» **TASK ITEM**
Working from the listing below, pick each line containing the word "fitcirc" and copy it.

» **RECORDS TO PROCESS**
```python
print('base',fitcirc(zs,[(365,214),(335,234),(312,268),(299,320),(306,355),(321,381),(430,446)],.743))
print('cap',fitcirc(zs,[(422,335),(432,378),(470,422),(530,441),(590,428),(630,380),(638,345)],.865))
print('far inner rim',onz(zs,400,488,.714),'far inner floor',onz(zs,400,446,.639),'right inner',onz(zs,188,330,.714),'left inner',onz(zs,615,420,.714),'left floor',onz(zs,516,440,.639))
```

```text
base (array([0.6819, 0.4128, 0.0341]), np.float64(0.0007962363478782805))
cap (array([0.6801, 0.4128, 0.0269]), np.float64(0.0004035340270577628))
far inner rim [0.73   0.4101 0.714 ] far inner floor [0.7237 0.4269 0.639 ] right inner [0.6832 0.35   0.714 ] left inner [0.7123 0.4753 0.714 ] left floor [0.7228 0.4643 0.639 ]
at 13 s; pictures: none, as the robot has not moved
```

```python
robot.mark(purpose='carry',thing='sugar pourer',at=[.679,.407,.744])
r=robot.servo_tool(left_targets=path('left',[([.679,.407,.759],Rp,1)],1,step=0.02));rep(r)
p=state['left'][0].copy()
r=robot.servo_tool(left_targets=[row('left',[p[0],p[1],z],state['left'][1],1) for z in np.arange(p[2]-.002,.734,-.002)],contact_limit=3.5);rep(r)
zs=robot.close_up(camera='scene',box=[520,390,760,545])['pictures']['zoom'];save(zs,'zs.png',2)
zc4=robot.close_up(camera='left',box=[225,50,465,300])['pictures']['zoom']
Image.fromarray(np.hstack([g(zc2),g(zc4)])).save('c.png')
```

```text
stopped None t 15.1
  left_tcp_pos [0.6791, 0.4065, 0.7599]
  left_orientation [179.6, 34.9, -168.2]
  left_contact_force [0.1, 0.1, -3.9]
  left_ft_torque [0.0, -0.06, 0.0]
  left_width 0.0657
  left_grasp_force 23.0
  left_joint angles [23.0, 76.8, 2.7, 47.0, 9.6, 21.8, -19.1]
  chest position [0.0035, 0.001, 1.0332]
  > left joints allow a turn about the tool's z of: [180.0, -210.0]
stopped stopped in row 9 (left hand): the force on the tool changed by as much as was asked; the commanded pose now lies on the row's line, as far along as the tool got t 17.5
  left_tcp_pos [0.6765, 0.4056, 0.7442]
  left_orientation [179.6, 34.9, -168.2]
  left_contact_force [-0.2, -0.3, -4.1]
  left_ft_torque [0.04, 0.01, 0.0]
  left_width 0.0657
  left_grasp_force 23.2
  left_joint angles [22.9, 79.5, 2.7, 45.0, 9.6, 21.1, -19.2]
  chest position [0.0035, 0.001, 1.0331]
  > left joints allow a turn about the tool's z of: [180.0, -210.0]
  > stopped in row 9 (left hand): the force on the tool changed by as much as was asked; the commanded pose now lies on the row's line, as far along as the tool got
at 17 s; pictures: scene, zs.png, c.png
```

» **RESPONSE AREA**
print('base',fitcirc(zs,[(365,214),(335,234),(312,268),(299,320),(306,355),(321,381),(430,446)],.743))
print('cap',fitcirc(zs,[(422,335),(432,378),(470,422),(530,441),(590,428),(630,380),(638,345)],.865))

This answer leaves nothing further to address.